UK Budget launches second Offshore Disclosure Facility
The UK government released its 2009 Budget, on 22 April 2009, which contained new anti-avoidance measures, the launch of a second offshore tax amnesty, the introduction of a new top income tax rate and a number of tax measures aimed at businesses and individuals, including details on the implementation of the new foreign profit taxation measures.
The government announced that it intends to step up efforts to fight tax evasion and challenge tax avoidance schemes, saying it expects to raise £1 billion by closing loopholes over the next three years.
The proposed measures include HMRC's publication of the names of deliberate tax defaulters, new reporting requirements for tax defaulters, new duties on senior accounting officers to ensure that corporate tax returns are accurate, an expansion of the Disclosure of Tax Avoidance Schemes regime, and the introduction of a taxation code of practice for the banking sector.
The government also announced it will introduce a targeted anti-avoidance rule to stop the use of schemes that seek to exploit the foreign exchange tax matching rules, introduce legislation targeting avoidance schemes involving financial products, clarify the double taxation rules to counter abusive schemes, introduce legislation to stop the abuse of the manufactured overseas dividend rules, and clarify the intangible fixed assets regime rules by confirming that goodwill is treated as intended.
As previously announced, the government said it was to launch a second Offshore Disclosure Facility (ODF) in the third quarter of 2009. As with the first ODF, introduced in April 2007, UK citizens will have a limited period to come forward and settle undisclosed offshore tax liabilities. Participants will be required to pay back taxes, interest, and a penalty. The government said the penalty regime would be announced before the ODF opens.
The biggest change to personal income taxes was the introduction of a third tax rate, to be levied at 50% on income over £150,000. The new rate will take effect in April 2010. (There are currently two personal income tax rates - the basic 20% rate, which applies to taxable income up to £37,400, and the higher 40% rate, which applies to taxable income over £37,400.)
The government had originally said in the November 2008 pre-Budget report that the new tax rate would be 45% and that it would take effect in April 2011. In his Budget speech, Chancellor of the Exchequer Alistair Darling said he decided to increase the new tax rate and implement it a year earlier "to help pay for additional support for people now".
The government also announced that starting in April 2010, the personal tax allowance would be gradually reduced to nil for those with adjusted net income over £100,000. Also, starting in April 2011, tax relief on pension contributions will be restricted to the basic rate for individuals with an annual income of £150,000 or higher. The government said that in anticipation of this new restriction, it would implement special rules, to apply from 22 April 2009, which will restrict the higher-rate tax relief on pension contributions for individuals.
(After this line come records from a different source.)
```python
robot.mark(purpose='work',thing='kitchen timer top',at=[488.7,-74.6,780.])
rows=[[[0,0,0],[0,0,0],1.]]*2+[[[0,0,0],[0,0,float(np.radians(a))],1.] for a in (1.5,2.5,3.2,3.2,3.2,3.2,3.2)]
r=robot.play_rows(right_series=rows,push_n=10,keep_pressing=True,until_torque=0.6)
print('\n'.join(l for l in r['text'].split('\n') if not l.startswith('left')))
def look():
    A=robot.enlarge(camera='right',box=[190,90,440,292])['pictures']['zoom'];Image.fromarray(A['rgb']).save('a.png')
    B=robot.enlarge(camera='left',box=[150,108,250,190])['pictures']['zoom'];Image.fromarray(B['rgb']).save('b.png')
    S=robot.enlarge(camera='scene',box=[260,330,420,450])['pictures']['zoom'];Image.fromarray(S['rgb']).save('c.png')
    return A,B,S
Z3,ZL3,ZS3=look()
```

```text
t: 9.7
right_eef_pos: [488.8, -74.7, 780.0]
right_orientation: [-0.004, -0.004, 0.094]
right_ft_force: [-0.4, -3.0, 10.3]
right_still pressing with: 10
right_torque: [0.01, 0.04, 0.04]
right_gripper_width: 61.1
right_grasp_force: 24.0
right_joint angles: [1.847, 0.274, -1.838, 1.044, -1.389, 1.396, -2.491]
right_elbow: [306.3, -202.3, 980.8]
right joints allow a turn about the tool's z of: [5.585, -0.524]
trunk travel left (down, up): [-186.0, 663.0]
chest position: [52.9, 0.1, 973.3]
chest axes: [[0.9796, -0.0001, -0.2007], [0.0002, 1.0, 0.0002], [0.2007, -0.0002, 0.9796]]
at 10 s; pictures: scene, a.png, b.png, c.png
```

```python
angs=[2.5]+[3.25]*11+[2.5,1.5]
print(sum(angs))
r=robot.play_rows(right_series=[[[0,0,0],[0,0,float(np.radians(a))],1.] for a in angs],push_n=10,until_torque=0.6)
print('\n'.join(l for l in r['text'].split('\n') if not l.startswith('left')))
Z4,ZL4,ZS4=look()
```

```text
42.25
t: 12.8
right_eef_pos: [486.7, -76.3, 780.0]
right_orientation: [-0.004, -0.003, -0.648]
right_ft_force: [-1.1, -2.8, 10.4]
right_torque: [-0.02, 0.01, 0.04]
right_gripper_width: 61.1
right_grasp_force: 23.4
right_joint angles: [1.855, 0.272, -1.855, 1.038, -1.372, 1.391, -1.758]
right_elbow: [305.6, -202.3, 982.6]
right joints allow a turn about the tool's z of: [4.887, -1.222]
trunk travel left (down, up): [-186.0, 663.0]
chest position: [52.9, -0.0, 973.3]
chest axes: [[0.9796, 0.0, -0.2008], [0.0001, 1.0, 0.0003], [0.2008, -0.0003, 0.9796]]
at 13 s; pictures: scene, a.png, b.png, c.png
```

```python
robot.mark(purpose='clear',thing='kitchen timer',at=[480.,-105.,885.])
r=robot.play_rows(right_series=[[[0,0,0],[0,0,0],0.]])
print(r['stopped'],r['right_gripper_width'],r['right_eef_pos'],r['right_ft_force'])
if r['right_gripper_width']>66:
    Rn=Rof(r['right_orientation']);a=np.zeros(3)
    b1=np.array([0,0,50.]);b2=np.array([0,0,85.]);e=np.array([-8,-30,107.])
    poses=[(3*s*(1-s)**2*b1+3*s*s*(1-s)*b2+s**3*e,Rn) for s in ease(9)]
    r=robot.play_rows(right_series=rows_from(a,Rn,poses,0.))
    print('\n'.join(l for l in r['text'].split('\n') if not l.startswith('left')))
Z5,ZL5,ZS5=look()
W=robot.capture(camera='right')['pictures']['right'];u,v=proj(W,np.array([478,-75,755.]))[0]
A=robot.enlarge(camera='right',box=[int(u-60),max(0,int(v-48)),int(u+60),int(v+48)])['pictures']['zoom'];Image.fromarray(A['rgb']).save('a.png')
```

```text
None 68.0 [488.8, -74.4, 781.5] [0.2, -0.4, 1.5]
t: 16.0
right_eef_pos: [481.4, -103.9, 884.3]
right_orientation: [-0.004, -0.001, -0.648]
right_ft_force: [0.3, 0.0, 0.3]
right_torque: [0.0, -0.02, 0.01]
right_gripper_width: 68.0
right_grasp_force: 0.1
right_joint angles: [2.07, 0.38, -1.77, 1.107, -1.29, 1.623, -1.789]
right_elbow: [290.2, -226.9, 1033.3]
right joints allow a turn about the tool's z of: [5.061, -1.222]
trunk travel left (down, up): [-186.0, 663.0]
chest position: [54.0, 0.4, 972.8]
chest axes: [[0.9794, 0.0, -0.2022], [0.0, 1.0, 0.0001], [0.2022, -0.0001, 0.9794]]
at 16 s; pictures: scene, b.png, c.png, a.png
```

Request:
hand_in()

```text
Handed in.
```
The foreign profits reform package will take effect this year. Starting 1 July 2009, foreign dividends received by UK companies will be exempt from UK corporate income tax. The exemption will be accompanied by a worldwide debt cap on interest, under which finance expenses payable by UK members of a group of companies will be subject to a cap equal to the consolidated gross finance expense of that group. The debt cap rules will apply to finance expenses payable in accounting periods beginning on or after 1 January 2010.
As part of the reform package, the Treasury Consents rules (which require companies to get approval from HM Treasury before they undertake certain transactions involving subsidiaries that reside outside the UK) will be repealed and replaced by a post-transaction information reporting requirement, which will apply to transactions undertaken on or after 1 July 2009.
Because of the new foreign dividend exemption, the exemption for superior and non-local holding companies and the acceptable distribution policy exemption will be removed from the controlled foreign companies rules. The changes to the CFC regime will take effect for accounting periods starting on or after 1 July 2009, though a two-year transition period will be available for some holding companies.
To spur economic growth and increase the competitiveness of UK businesses, the government also called for an increase in capital allowances for new investment to 40% for one year; the development of a £750 million Strategic Investment Fund to support advanced industrial projects of "strategic importance", of which a third of the funding will be applied to low-carbon projects; and a review of the UK's tax treatment of intellectual property.